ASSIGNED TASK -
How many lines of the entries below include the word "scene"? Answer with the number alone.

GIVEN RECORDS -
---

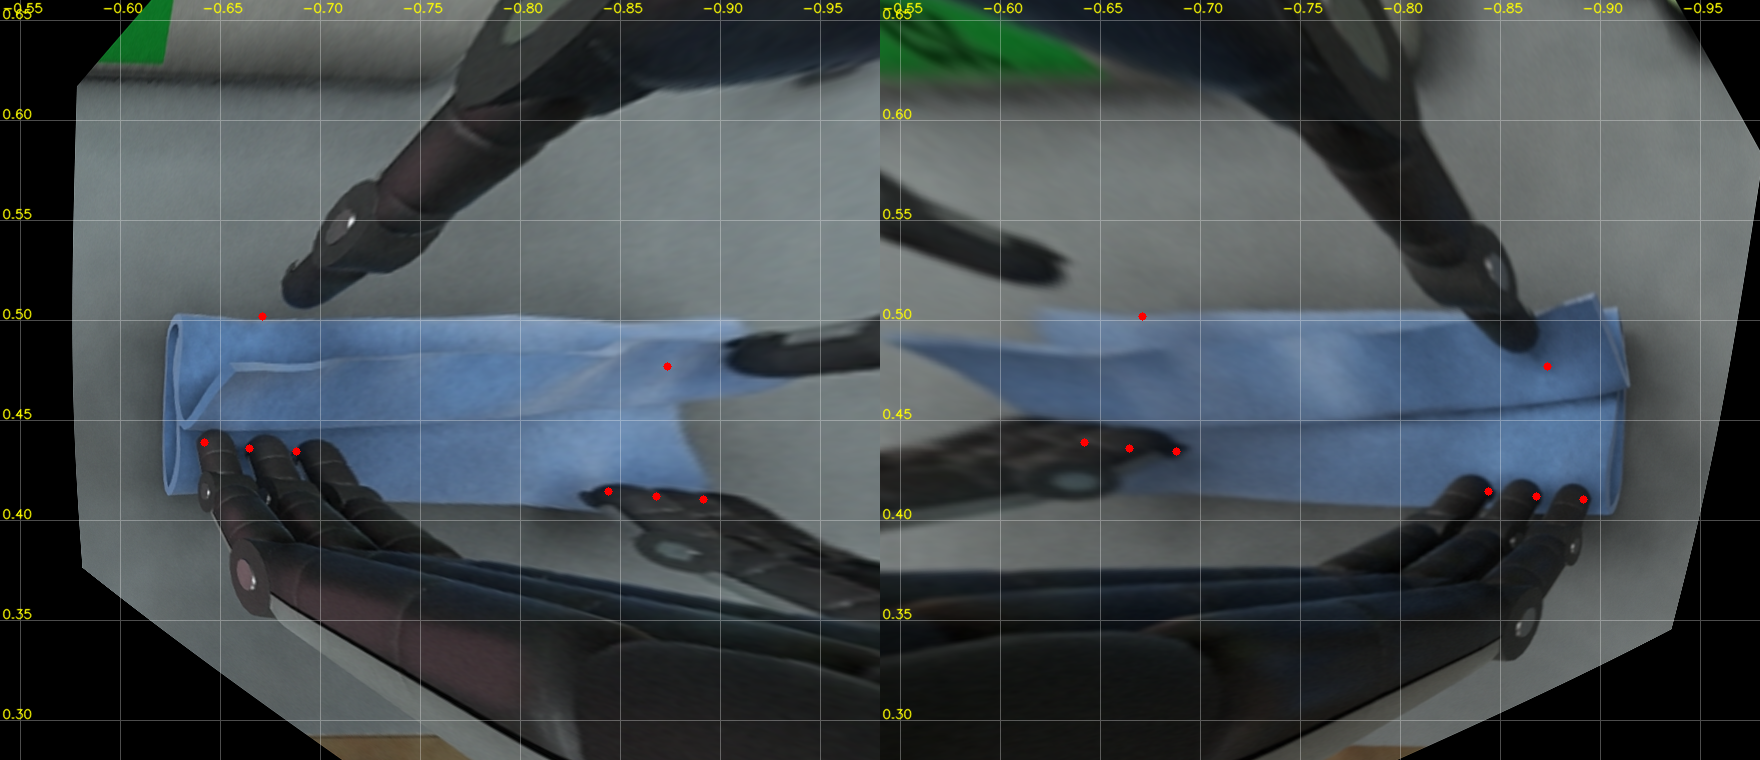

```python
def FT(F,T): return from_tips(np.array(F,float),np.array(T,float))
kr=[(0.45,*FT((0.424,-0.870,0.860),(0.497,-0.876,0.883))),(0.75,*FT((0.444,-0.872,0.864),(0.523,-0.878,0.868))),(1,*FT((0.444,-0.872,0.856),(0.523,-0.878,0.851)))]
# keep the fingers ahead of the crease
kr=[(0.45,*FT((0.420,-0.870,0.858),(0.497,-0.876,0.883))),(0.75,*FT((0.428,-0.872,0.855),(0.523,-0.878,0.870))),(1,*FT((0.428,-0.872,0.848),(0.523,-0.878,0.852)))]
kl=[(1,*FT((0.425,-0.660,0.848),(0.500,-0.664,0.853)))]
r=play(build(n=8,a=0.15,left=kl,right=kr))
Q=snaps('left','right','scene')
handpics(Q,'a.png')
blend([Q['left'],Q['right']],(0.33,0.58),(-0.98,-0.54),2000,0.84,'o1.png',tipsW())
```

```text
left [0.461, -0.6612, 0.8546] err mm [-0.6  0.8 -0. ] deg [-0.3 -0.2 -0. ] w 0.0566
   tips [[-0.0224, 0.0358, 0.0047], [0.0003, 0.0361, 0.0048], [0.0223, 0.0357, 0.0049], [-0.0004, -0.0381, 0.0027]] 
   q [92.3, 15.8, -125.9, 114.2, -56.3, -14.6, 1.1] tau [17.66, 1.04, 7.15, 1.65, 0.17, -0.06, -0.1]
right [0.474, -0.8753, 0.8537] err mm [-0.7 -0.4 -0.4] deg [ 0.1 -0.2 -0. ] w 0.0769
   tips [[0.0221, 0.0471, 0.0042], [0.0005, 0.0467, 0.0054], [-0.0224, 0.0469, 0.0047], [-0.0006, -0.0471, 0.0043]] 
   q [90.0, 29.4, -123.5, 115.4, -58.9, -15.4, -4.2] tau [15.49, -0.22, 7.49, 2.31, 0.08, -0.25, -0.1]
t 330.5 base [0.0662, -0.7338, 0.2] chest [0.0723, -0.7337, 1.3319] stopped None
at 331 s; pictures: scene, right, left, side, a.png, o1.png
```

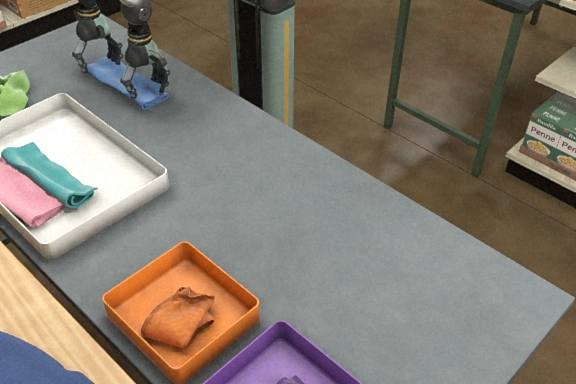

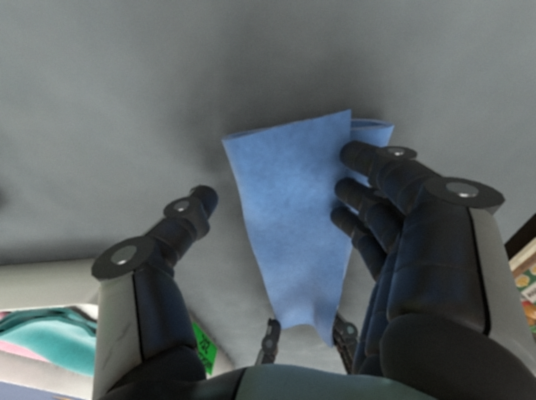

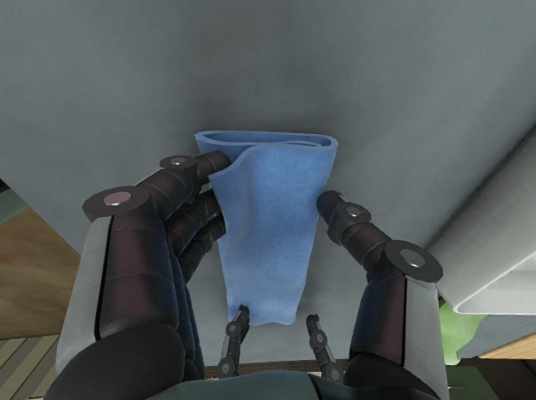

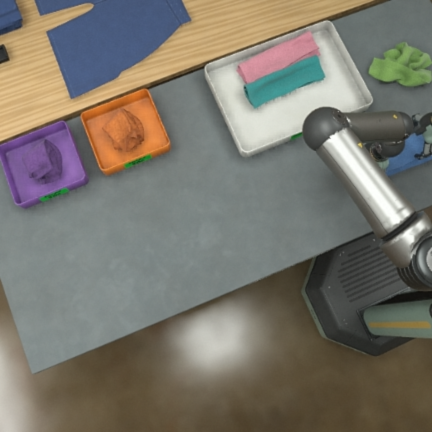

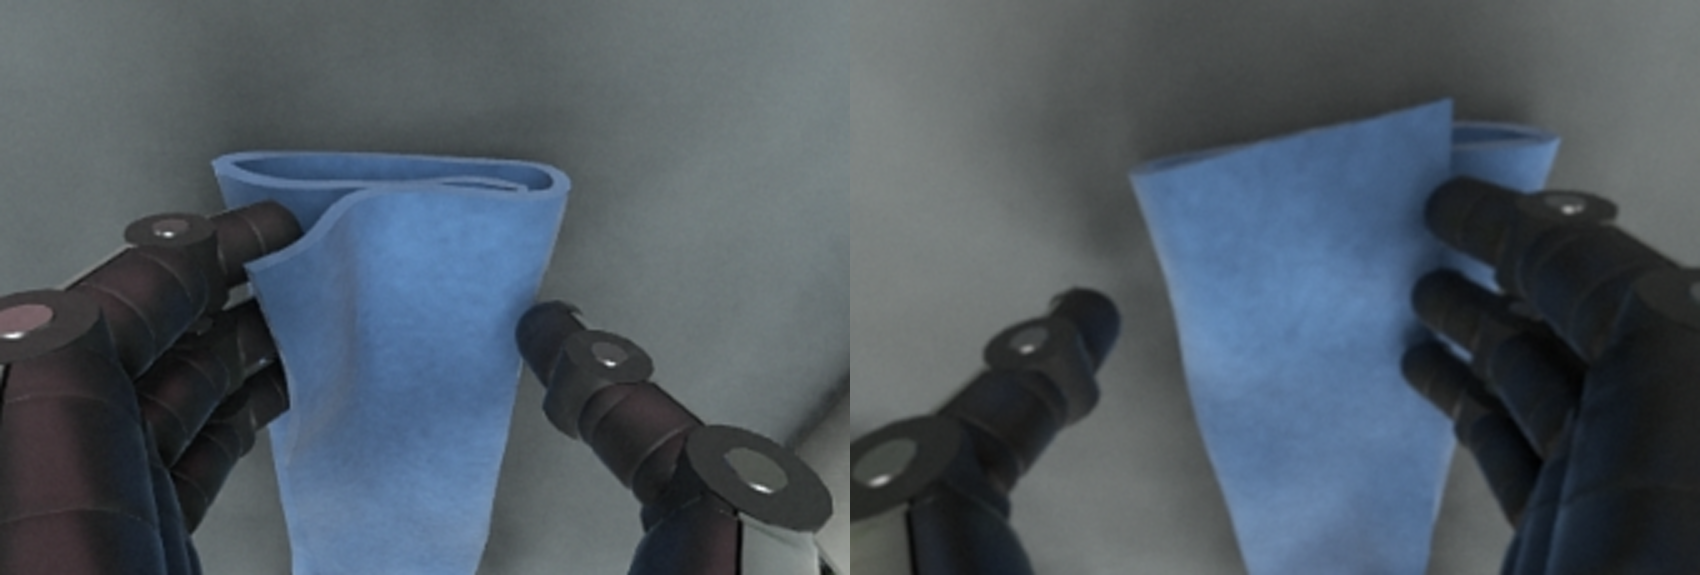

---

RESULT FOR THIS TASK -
2